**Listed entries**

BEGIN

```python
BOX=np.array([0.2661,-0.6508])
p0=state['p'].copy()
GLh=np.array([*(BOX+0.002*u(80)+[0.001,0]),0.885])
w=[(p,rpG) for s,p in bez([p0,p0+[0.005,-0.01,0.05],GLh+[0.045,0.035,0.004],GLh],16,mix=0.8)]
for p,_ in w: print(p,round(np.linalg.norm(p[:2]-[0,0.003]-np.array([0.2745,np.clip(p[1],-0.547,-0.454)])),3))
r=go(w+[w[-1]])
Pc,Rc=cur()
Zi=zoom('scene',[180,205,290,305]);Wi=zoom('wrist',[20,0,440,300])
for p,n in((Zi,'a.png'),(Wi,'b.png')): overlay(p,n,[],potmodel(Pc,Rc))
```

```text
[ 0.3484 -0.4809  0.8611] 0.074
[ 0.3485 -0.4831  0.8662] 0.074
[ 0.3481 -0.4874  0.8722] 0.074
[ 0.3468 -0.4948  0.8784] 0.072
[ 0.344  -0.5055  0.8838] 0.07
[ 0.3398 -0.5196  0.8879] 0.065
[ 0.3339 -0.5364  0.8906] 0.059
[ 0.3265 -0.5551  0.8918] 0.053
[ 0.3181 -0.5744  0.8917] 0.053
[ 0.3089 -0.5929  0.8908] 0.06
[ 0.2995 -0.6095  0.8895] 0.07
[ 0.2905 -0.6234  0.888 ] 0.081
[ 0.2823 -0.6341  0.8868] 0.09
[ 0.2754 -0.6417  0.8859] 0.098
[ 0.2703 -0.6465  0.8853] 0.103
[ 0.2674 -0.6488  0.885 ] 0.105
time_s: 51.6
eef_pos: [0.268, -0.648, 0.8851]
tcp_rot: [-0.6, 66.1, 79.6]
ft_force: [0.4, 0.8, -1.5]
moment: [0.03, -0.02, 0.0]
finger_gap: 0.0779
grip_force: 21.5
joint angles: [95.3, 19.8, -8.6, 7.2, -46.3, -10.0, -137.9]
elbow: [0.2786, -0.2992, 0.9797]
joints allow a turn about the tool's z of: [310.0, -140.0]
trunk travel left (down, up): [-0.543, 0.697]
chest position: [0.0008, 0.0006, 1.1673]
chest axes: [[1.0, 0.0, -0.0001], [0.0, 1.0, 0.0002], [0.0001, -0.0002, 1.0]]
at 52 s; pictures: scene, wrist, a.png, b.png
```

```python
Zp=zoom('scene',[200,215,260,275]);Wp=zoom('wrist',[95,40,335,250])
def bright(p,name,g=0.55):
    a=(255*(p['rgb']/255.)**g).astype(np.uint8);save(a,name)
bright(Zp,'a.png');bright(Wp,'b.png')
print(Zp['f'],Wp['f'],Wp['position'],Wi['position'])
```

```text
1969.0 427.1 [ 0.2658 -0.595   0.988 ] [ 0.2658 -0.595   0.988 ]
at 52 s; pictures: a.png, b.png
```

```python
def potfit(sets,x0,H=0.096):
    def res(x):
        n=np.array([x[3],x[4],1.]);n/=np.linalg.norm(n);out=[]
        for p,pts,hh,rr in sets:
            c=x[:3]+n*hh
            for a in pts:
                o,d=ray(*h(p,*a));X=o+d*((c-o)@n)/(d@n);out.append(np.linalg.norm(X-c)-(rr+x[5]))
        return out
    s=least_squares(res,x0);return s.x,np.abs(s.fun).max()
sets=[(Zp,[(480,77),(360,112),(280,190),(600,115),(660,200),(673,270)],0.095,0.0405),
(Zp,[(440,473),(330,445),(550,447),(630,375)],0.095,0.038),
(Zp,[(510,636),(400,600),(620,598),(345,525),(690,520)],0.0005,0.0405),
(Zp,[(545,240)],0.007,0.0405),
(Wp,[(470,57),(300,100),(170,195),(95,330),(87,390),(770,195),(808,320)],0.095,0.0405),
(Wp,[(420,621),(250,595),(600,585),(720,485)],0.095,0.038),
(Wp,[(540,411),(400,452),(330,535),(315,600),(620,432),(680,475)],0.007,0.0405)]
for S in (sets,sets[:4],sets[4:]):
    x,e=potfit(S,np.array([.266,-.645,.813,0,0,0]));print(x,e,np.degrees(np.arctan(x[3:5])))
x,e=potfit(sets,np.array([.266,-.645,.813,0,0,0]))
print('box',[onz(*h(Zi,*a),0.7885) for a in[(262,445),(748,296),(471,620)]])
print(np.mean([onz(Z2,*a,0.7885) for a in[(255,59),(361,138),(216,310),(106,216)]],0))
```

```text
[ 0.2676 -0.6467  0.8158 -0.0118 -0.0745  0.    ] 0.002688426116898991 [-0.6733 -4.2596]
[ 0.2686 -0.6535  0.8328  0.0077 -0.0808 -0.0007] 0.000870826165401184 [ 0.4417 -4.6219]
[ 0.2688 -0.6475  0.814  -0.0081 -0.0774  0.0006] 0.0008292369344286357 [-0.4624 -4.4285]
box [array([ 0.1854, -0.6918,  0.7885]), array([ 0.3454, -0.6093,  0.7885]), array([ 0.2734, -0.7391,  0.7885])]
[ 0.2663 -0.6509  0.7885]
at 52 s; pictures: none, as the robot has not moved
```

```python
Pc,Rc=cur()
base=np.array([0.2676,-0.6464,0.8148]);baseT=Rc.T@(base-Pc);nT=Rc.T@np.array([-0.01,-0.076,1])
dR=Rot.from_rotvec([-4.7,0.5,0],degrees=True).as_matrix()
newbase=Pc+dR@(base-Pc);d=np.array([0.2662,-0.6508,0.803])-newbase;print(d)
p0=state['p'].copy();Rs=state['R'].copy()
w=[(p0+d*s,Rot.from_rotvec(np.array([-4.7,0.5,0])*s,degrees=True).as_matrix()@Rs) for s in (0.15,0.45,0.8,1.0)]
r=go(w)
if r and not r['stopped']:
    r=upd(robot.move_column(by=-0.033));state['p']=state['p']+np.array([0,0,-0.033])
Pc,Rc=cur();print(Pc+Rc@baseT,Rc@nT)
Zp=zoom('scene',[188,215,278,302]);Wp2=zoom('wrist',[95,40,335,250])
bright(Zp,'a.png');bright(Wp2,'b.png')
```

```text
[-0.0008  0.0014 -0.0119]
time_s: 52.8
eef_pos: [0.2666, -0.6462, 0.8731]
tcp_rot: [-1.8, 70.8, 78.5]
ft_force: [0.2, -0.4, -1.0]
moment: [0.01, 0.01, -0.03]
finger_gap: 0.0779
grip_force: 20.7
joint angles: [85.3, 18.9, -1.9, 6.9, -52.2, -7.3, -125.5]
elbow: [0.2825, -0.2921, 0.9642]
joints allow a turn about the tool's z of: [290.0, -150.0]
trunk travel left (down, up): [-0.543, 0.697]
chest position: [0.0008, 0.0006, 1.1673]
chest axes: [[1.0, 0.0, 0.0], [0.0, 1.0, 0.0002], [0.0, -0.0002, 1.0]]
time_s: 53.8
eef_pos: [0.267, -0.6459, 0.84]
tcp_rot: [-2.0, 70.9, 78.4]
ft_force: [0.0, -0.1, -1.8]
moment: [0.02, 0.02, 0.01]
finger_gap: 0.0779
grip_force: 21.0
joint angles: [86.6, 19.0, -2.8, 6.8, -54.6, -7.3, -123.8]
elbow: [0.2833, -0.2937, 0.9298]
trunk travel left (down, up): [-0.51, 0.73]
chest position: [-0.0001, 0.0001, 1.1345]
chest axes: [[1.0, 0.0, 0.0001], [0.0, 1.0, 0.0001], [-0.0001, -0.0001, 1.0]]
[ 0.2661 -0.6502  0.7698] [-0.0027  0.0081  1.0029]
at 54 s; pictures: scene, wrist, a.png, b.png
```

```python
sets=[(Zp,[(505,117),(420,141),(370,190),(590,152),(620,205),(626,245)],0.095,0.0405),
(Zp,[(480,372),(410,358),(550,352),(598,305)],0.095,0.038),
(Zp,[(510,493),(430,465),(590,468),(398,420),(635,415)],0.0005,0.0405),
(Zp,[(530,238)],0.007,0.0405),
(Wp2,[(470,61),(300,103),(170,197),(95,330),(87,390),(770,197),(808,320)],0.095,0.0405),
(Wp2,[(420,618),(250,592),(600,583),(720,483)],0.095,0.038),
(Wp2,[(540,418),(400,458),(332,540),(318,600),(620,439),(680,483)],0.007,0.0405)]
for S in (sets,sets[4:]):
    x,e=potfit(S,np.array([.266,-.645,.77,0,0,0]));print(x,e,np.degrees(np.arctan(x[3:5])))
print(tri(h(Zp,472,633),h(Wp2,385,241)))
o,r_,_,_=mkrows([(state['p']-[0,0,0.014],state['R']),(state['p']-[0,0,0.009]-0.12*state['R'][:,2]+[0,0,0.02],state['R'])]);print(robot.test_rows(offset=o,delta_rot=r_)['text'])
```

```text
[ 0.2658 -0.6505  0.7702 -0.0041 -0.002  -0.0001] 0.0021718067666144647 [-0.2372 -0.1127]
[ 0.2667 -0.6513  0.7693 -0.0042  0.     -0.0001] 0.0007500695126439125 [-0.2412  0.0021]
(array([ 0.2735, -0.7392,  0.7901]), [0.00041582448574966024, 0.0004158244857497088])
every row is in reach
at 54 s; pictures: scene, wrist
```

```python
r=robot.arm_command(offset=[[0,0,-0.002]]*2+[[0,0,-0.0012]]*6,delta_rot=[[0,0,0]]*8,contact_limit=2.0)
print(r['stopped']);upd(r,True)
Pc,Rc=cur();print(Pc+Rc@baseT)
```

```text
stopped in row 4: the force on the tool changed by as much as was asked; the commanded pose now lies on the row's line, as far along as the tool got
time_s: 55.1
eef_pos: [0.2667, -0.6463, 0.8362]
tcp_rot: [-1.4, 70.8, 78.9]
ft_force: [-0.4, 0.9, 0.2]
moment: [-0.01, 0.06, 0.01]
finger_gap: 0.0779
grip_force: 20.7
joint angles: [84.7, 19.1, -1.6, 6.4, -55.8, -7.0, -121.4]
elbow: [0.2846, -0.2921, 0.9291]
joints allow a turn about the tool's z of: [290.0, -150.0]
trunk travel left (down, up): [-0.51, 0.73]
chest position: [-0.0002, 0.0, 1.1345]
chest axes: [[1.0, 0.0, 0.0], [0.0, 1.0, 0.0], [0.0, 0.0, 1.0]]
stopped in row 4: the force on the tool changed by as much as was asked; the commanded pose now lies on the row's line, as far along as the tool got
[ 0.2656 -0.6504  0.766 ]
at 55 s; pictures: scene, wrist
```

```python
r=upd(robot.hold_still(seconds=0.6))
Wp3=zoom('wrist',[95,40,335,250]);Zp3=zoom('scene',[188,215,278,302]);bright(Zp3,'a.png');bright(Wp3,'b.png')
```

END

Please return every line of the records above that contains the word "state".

p0=state['p'].copy()
p0=state['p'].copy();Rs=state['R'].copy()
    r=upd(robot.move_column(by=-0.033));state['p']=state['p']+np.array([0,0,-0.033])
o,r_,_,_=mkrows([(state['p']-[0,0,0.014],state['R']),(state['p']-[0,0,0.009]-0.12*state['R'][:,2]+[0,0,0.02],state['R'])]);print(robot.test_rows(offset=o,delta_rot=r_)['text'])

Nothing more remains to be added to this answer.